To cut to the chase, I participated in the NYPC Code Battle 2025 Finals and secured the silver award(3rd place). I’d like to share my experience and our team’s strategies for each of the problems/games.

NYPC Code Battle 2025 is a special programming competition hosted by Nexon, a major game company in South Korea. Their annual competitive programming contest, NYPC, has just reached its 10th anniversary, so they decided to host an extra competition(Code battle) this year. Code battle has a unique twist compared to other competitive programming contests: instead of solving traditional algorithmic problems, participants build an agent that is capable of playing the given 2-player game, and compete against other participants’ agents. However the usage of GPU was disallowed to prevent copy-pasting deep learning models, so the competition mostly revolved around traditional AI techniques such as minimax, alpha-beta pruning, Monte Carlo Tree Search(MCTS), and classic reinforcement learning.

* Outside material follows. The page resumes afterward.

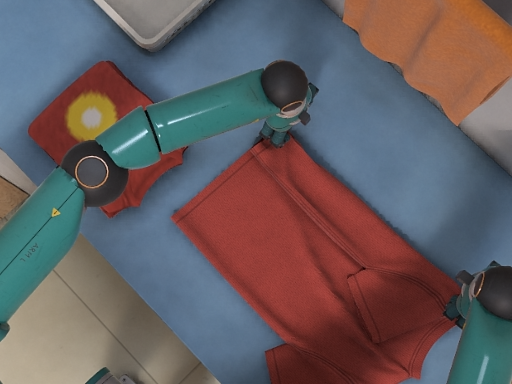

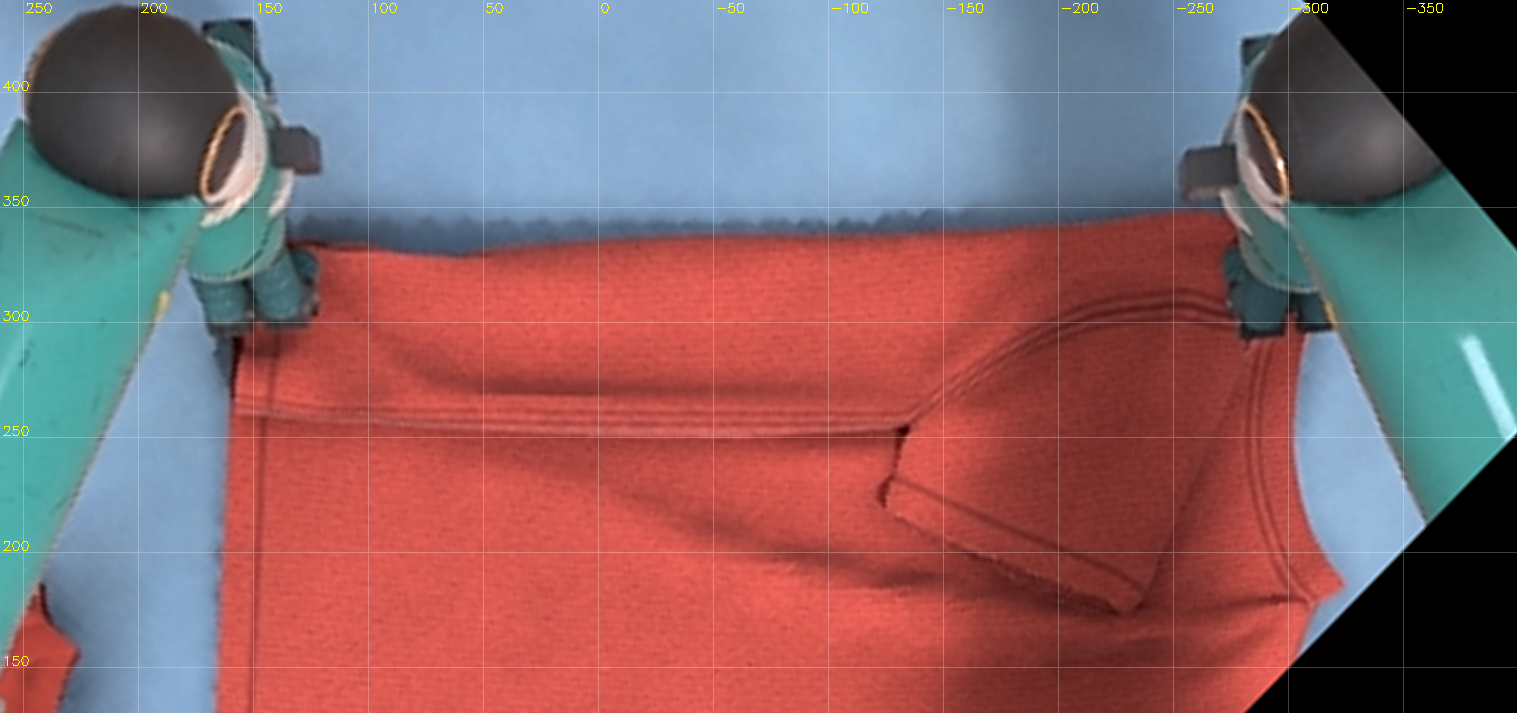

Testing round - Apple Game

The game for the testing round was a twist on the famous Apple Game which went viral in korea a few months ago. Instead of being a single-player game, it was modified to be a 2-player game where both players compete to “claim more spots” in the grid by collecting apples within a rectangular subgrid that sums up to exactly 10. Each player would take their own turn to select such a rectangular subgrid if there were any valid such subgrids, and then claim all the spots in that subgrid. The game ends when neither player can make a valid move, and the player who has claimed more spots wins. Naturally re-claiming a taken spot is also allowed if you could choose a valid overlapping subgrid, so the game was quite interesting.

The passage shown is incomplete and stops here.